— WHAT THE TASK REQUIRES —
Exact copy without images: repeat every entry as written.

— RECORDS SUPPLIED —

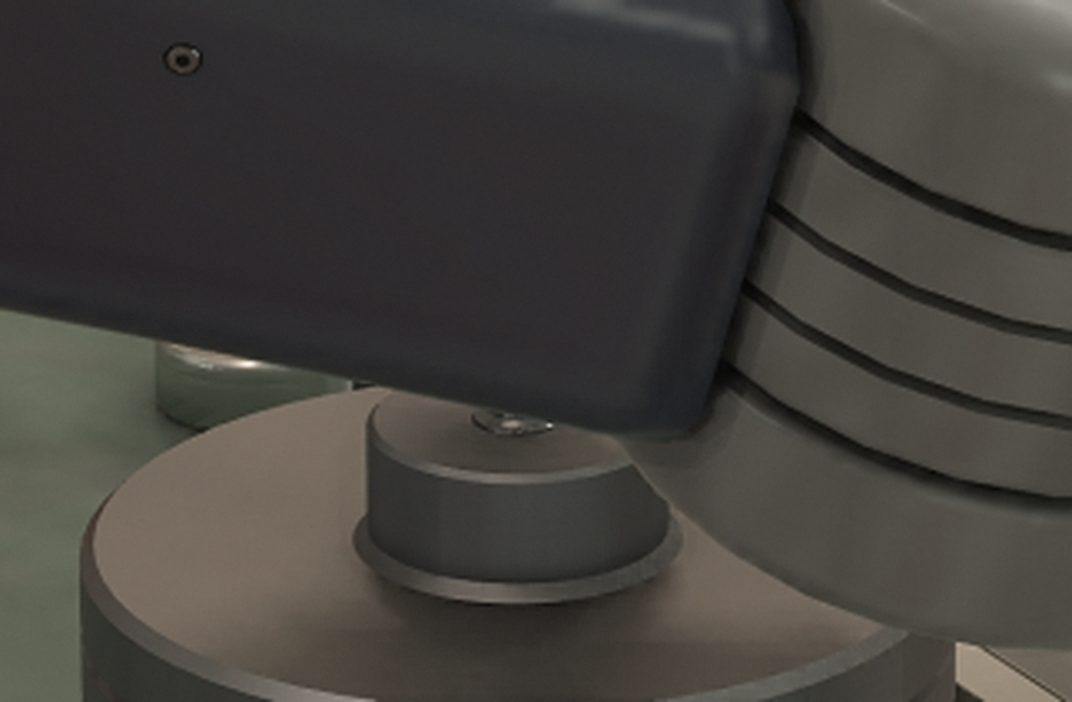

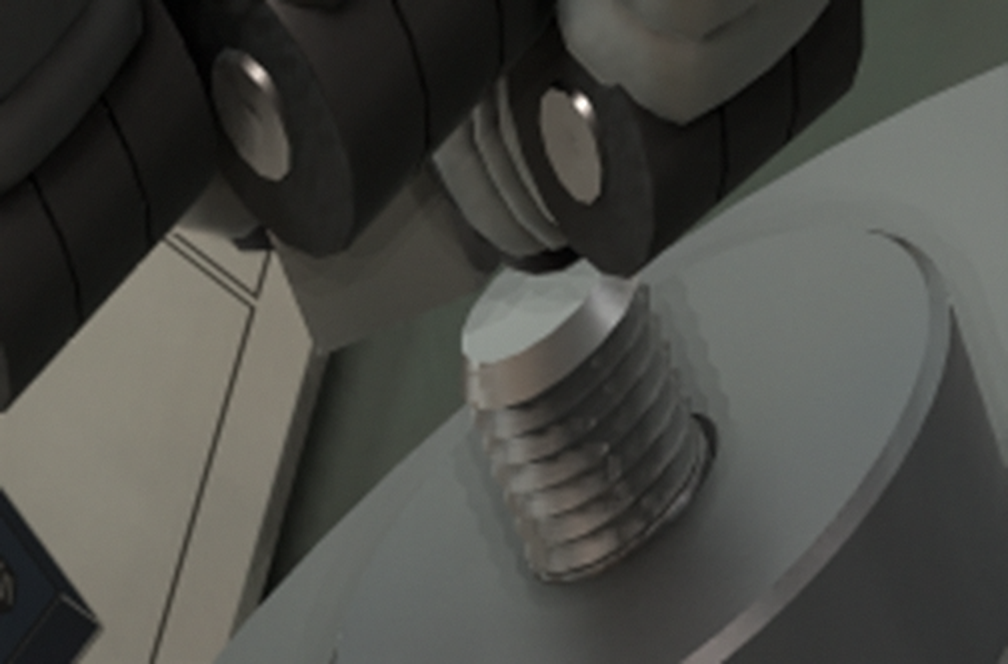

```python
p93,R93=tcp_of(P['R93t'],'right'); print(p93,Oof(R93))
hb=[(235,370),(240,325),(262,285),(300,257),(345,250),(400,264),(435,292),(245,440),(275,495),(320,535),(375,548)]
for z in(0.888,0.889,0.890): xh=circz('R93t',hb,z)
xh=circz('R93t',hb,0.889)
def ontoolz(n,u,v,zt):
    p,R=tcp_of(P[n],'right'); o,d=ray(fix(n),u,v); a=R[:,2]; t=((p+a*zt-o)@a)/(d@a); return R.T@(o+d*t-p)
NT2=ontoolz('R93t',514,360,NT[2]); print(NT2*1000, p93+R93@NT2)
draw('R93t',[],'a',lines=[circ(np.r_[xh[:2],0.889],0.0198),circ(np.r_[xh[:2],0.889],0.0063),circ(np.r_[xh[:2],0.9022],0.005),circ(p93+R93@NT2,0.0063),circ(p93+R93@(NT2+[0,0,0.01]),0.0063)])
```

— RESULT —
```python
p93,R93=tcp_of(P['R93t'],'right'); print(p93,Oof(R93))
hb=[(235,370),(240,325),(262,285),(300,257),(345,250),(400,264),(435,292),(245,440),(275,495),(320,535),(375,548)]
for z in(0.888,0.889,0.890): xh=circz('R93t',hb,z)
xh=circz('R93t',hb,0.889)
def ontoolz(n,u,v,zt):
    p,R=tcp_of(P[n],'right'); o,d=ray(fix(n),u,v); a=R[:,2]; t=((p+a*zt-o)@a)/(d@a); return R.T@(o+d*t-p)
NT2=ontoolz('R93t',514,360,NT[2]); print(NT2*1000, p93+R93@NT2)
draw('R93t',[],'a',lines=[circ(np.r_[xh[:2],0.889],0.0198),circ(np.r_[xh[:2],0.889],0.0063),circ(np.r_[xh[:2],0.9022],0.005),circ(p93+R93@NT2,0.0063),circ(p93+R93@(NT2+[0,0,0.01]),0.0063)])
```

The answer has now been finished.